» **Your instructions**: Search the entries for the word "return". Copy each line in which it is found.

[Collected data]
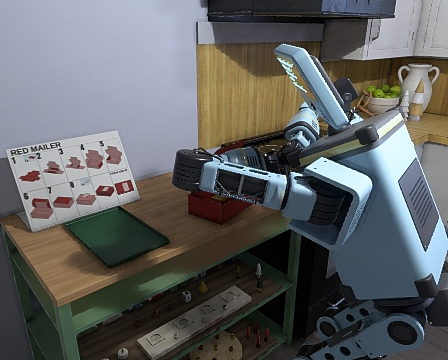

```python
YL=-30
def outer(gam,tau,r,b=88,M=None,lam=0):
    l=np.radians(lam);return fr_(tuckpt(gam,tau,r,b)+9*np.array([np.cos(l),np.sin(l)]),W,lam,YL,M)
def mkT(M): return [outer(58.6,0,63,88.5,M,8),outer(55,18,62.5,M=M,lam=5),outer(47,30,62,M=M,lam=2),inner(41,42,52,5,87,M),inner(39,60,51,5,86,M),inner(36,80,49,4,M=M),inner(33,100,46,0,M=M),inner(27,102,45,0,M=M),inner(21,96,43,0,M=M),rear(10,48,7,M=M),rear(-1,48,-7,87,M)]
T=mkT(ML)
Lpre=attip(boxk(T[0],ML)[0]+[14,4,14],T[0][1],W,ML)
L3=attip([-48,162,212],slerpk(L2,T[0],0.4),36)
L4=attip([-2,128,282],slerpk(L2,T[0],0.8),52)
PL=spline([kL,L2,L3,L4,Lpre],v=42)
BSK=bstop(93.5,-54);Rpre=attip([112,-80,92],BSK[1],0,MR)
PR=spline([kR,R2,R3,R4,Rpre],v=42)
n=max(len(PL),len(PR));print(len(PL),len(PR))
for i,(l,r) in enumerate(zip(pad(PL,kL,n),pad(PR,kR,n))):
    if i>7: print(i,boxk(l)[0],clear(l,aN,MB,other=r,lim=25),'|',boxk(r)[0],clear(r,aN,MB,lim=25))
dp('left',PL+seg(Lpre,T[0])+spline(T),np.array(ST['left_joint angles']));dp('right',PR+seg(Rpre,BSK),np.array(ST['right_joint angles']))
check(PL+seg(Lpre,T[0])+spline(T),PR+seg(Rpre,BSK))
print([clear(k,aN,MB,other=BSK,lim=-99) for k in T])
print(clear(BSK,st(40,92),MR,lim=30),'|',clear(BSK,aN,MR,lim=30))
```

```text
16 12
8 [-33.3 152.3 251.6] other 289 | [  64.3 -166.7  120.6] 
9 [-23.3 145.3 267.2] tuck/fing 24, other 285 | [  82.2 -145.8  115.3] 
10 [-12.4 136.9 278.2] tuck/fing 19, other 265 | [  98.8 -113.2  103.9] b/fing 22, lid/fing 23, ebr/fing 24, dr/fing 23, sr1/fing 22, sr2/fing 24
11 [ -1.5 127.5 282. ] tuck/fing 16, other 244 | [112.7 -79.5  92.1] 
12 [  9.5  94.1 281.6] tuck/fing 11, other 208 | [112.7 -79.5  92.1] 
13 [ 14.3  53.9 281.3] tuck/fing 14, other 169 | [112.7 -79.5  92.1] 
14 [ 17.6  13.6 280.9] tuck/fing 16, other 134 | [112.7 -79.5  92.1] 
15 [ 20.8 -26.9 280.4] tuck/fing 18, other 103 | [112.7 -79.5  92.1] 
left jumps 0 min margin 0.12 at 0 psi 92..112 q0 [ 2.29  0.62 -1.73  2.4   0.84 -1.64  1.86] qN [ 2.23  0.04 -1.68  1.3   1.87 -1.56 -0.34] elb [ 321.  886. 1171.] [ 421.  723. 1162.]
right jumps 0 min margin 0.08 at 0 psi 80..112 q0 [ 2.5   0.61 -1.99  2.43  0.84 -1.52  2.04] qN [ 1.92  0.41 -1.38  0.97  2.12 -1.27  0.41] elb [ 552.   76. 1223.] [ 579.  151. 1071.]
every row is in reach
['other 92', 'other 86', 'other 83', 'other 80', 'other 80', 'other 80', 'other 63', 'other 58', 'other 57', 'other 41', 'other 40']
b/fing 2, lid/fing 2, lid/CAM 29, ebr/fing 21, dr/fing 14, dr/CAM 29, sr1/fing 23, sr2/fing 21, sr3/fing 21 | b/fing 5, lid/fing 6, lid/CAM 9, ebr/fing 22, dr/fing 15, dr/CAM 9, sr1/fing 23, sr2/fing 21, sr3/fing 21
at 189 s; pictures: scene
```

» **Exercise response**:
    l=np.radians(lam);return fr_(tuckpt(gam,tau,r,b)+9*np.array([np.cos(l),np.sin(l)]),W,lam,YL,M)
def mkT(M): return [outer(58.6,0,63,88.5,M,8),outer(55,18,62.5,M=M,lam=5),outer(47,30,62,M=M,lam=2),inner(41,42,52,5,87,M),inner(39,60,51,5,86,M),inner(36,80,49,4,M=M),inner(33,100,46,0,M=M),inner(27,102,45,0,M=M),inner(21,96,43,0,M=M),rear(10,48,7,M=M),rear(-1,48,-7,87,M)]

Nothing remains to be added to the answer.